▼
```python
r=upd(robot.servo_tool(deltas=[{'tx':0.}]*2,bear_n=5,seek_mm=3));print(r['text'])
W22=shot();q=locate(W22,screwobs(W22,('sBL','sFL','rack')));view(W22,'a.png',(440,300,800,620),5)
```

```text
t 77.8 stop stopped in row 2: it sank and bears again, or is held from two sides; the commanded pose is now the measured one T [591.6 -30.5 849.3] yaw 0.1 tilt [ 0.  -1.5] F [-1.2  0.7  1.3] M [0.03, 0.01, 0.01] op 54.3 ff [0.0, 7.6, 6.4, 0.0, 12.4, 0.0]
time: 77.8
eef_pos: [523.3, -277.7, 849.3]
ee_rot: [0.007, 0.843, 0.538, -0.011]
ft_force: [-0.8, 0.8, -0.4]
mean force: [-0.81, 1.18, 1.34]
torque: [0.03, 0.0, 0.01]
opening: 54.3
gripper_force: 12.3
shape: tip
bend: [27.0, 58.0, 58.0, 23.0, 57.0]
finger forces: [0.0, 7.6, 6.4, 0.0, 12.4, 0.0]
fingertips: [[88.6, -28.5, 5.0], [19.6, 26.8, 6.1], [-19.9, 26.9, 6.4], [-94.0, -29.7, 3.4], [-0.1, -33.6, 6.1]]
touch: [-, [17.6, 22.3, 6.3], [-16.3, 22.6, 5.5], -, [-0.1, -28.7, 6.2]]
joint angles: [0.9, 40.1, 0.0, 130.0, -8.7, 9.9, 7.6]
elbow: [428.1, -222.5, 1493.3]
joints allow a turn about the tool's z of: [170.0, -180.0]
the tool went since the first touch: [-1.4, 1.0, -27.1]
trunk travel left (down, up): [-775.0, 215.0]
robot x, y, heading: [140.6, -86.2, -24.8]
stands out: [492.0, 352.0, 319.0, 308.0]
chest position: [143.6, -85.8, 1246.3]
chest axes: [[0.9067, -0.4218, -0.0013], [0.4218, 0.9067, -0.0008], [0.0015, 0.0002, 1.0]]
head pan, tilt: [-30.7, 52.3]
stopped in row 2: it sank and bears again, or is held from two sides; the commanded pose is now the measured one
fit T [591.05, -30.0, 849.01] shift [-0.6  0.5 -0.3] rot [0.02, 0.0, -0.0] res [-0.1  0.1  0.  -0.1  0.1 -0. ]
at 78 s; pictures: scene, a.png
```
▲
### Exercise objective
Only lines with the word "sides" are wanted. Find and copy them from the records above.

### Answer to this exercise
t 77.8 stop stopped in row 2: it sank and bears again, or is held from two sides; the commanded pose is now the measured one T [591.6 -30.5 849.3] yaw 0.1 tilt [ 0.  -1.5] F [-1.2  0.7  1.3] M [0.03, 0.01, 0.01] op 54.3 ff [0.0, 7.6, 6.4, 0.0, 12.4, 0.0]
stopped in row 2: it sank and bears again, or is held from two sides; the commanded pose is now the measured one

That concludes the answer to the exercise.